Key features of the preview:
- Auto-updates as you type (with a 1.2-second debounce so it does not flicker)
- Dummy store data is provided automatically (8 sample products, 3 collections)
- Device modes let you switch between Desktop, Tablet, and Mobile views
The Bottom Panel gives you additional tools:
- Terminal — Build logs and command output
- Problems — Real-time validation errors flagged in your code
- Output — Raw output logs
- Schema — Shows the auto-generated schema from your Props interface (useful for debugging)
What happens: The preview system compiles your TypeScript/React code in real time, injects dummy store data, and renders the result in an iframe. The schema tab shows you exactly what your JSDoc annotations produce.
Related: Developer Studio
Step 6: Submit for Review
When your theme is ready, click the “Submit” button in the toolbar. The system runs validation checks before submission:
- All sections must have a valid
Propsinterface - No parse errors in any file
theme.jsonmust be complete- At least one page template is required
If validation passes, you enter a version number (e.g., 1.0.0) and a changelog describing what is new. Click submit and your theme status changes to “in_review”.
What happens: The system calls POST /api/marketplace/developer/themes/:slug/versions to create a new version record. Your source files are bundled and stored. The submission appears in the admin review queue.
Related: Theme Marketplace
Step 7: Admin Review
A Siyahfy admin reviews your submission. They can:
- Preview your theme rendered with real store data
- Browse your code to check quality and guidelines compliance
- Approve — your theme goes live on the marketplace
- Reject — you receive a rejection reason
- Request Changes — you receive specific feedback to address
If rejected or changes are requested, you revise your code and resubmit. There is no limit on resubmissions.

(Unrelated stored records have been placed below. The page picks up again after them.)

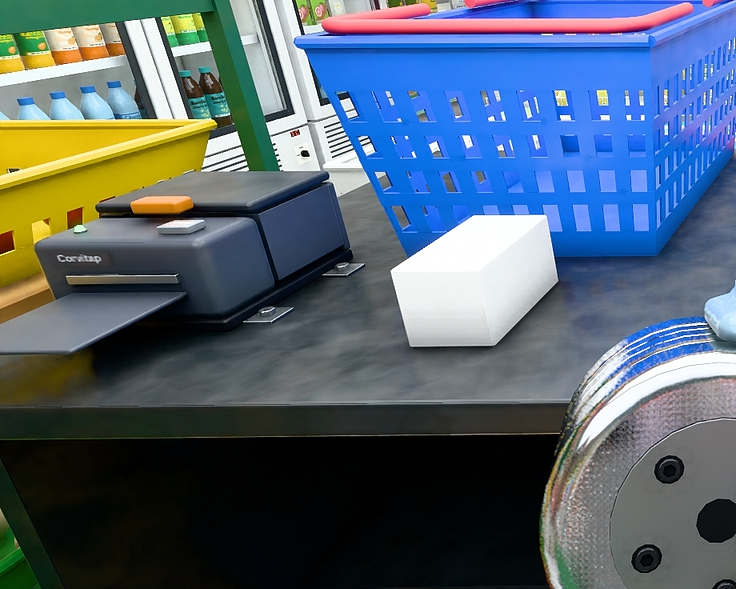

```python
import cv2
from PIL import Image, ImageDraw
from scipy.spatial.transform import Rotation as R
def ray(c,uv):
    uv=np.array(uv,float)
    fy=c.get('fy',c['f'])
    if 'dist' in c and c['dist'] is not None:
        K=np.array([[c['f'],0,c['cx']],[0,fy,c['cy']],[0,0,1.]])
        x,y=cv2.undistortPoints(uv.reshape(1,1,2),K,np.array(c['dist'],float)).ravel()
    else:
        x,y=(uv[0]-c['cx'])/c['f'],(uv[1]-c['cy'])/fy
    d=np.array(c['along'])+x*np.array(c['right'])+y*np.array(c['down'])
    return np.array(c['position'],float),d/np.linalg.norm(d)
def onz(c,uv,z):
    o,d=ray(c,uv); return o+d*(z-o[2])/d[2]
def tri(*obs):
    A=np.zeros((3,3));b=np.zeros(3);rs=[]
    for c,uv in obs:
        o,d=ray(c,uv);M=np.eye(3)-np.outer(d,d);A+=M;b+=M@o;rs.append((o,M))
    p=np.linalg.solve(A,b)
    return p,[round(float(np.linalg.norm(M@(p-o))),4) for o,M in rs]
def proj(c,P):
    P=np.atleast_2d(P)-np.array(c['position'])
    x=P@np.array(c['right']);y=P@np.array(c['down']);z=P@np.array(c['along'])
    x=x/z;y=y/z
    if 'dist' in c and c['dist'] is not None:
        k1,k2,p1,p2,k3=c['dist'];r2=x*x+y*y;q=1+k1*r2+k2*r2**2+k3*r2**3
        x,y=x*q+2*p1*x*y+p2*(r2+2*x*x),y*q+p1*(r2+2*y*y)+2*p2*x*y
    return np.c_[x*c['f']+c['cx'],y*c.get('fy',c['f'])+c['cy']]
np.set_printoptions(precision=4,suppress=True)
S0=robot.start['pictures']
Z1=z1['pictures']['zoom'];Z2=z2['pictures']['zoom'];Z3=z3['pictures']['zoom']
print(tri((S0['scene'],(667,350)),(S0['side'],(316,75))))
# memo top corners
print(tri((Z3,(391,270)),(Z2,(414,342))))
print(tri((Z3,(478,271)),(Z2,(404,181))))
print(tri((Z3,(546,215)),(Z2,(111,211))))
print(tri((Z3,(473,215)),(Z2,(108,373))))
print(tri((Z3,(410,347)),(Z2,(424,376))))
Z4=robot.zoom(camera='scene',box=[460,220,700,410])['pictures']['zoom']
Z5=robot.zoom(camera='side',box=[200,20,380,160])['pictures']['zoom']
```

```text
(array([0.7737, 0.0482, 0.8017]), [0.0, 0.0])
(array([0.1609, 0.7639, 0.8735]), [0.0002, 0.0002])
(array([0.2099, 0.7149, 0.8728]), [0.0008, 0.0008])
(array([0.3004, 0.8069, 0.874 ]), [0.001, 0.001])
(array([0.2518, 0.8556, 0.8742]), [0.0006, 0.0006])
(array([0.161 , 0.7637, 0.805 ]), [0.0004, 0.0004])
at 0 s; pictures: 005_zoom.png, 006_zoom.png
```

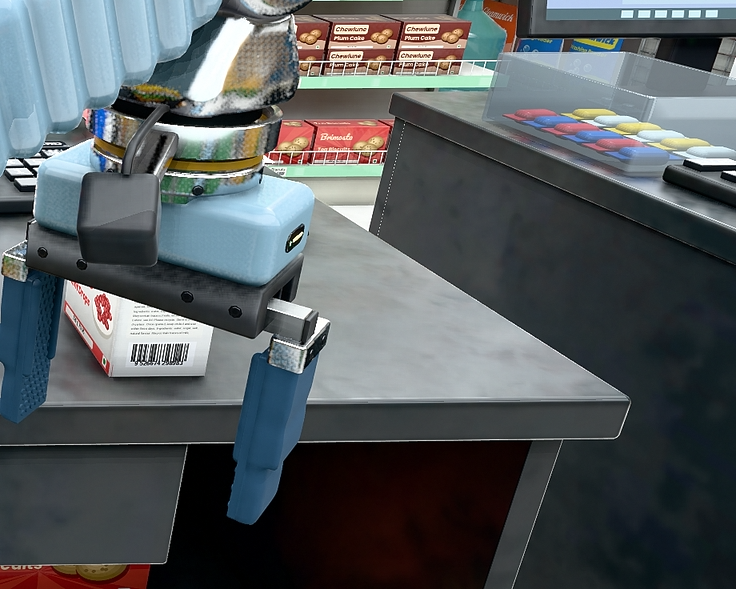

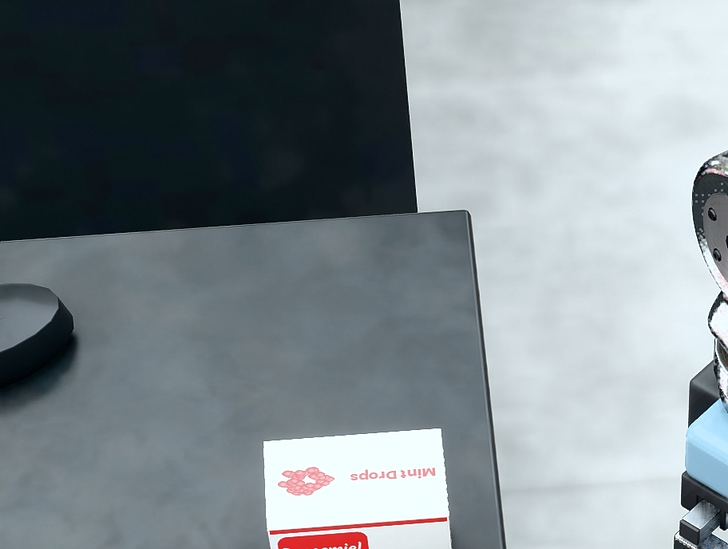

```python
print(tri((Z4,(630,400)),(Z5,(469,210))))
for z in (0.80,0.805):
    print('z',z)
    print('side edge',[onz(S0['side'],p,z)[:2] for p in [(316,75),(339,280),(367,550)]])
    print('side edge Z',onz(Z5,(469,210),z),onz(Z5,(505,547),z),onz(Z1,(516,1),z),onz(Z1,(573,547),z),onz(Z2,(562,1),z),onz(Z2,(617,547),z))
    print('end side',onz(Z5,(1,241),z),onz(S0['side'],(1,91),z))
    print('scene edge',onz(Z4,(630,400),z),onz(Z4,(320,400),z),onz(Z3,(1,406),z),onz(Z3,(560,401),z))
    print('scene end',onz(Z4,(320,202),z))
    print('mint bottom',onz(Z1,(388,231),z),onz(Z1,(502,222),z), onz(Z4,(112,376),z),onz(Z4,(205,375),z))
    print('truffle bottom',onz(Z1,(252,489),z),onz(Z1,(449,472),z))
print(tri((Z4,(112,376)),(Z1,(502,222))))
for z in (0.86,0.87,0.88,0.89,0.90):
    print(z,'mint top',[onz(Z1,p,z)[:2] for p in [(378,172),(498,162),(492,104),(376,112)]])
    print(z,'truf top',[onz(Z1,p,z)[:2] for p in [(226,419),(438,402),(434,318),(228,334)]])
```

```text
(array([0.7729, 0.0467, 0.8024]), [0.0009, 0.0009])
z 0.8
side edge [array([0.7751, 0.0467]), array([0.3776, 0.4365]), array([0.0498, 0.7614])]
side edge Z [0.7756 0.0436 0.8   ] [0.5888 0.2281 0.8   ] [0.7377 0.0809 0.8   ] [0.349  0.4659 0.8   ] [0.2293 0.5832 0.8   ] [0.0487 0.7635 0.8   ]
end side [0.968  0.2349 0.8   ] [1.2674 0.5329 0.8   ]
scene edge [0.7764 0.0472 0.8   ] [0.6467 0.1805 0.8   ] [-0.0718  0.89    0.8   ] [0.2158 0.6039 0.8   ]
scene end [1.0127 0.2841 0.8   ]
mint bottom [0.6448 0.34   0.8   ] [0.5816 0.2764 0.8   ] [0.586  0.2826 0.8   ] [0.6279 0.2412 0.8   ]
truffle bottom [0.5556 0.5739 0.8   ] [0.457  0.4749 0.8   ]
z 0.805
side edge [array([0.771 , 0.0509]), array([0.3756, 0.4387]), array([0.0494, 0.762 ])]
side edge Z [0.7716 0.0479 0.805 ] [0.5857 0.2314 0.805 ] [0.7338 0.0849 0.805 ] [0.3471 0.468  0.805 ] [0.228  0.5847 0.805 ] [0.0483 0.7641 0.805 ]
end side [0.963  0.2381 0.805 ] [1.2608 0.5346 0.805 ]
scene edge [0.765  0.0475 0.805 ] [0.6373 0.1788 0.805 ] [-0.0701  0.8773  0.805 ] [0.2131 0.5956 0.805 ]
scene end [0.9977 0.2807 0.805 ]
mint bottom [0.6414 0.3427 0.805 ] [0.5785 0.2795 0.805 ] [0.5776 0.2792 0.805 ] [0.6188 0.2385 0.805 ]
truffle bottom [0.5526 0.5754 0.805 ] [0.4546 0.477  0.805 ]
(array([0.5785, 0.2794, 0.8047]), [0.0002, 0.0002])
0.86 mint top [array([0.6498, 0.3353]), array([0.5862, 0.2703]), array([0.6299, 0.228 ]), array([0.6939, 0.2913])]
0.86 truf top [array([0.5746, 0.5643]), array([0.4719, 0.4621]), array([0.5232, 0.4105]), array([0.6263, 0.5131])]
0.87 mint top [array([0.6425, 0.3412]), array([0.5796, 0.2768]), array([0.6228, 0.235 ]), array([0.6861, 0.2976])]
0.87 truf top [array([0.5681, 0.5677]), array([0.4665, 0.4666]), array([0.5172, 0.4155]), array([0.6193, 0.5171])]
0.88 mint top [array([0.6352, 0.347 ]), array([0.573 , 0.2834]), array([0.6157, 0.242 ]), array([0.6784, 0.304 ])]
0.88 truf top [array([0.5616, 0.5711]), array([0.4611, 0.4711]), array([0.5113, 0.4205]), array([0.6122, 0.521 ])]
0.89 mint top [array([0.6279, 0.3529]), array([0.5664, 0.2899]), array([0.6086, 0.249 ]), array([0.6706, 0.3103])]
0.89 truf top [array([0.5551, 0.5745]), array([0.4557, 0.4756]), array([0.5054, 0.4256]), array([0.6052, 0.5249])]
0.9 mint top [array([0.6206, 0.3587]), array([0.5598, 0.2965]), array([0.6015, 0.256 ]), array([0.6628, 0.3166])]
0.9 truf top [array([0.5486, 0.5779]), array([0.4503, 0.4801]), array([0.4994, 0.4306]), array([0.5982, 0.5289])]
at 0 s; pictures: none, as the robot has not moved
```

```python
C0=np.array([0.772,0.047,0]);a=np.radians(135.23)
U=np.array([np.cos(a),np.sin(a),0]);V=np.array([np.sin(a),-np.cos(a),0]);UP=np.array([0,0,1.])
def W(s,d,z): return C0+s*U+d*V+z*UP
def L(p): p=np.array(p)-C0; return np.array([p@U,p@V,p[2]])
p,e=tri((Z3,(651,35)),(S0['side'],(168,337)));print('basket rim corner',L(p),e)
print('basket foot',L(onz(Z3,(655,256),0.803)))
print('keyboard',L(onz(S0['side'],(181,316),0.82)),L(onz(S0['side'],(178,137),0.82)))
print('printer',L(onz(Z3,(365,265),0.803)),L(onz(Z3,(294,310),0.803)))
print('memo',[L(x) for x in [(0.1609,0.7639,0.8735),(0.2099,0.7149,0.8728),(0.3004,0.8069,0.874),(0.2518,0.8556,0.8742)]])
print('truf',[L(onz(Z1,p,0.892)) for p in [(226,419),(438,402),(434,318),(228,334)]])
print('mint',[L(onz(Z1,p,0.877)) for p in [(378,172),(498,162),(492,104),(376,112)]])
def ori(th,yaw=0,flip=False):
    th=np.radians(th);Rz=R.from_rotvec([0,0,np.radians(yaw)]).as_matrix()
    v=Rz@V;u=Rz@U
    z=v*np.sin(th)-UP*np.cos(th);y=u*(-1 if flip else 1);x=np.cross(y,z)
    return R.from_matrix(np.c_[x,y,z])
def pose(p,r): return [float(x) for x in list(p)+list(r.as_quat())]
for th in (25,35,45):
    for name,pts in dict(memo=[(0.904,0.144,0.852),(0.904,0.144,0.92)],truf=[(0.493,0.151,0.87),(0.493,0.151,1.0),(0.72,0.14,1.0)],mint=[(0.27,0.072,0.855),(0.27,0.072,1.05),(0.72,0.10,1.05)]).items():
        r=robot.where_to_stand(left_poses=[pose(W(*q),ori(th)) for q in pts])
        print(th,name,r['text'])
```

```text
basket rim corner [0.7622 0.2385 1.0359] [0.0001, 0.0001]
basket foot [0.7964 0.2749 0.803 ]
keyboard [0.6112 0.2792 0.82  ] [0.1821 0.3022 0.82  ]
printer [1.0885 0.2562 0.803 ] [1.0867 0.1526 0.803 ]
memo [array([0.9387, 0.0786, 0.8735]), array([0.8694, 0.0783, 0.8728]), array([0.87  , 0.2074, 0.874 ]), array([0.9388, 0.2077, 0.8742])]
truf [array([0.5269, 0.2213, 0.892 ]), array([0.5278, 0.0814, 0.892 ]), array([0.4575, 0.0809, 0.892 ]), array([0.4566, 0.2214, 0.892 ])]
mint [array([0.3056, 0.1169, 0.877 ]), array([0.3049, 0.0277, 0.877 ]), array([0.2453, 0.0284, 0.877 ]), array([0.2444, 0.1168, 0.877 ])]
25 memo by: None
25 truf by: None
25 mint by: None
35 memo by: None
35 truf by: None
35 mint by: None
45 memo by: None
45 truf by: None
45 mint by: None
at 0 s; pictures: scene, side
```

What happens: Admins use the admin panel at app.siyahfy.com/admin to review pending submissions. Approval triggers a status change and makes the theme visible in the marketplace. Rejection sends a notification with the reason.
Related: Admin Journey
Step 8: Published on the Marketplace
Once approved, your theme is live on the Theme Marketplace. Vendors can browse it, preview it with their own store data, and install it. Free themes install instantly. Paid themes go through a payment flow.
What happens: The theme version status changes to “published” and it appears in marketplace search results. The system tracks install counts, ratings, and reviews.
Related: Theme Marketplace
Step 9: Earn Commissions
Every time a vendor purchases your paid theme, you earn a commission:
| Split | Amount |
|---|---|
| Developer (you) | 80% of the theme price |
| Siyahfy (platform) | 20% of the theme price |
Example: For a theme priced at INR 2,999:
- You earn: INR 2,399.20
- Siyahfy commission: INR 599.80
- Vendor pays: INR 2,999 + 18% GST = INR 3,538.82
Your earnings are tracked on the Earnings Dashboard, where you can see:
- Total earnings summary
- Per-theme breakdowns
- Paginated earnings history
What happens: When a vendor completes a purchase, the system records the transaction in marketplace_theme_purchases and creates an earnings record in developer_earnings with the 80/20 split applied.
Related: Developer Studio
Step 10: Request Payout
When your pending balance reaches the minimum threshold of INR 500, you can request a payout.
- Go to Dashboard then Earnings
- Click “Request Payout”
- Enter your payment method (Bank transfer or UPI)
- Submit the request
A Siyahfy admin will process your payout. You can track payout status (requested, processing, completed, or failed) in the Payouts section of your dashboard.
What happens: The system calls POST /api/developer/earnings/request-payout to create a payout request in the developer_payouts table. Admins process payouts from the admin panel — they can mark them as processing, complete (with a transaction ID), or failed (in which case earnings revert to your pending balance).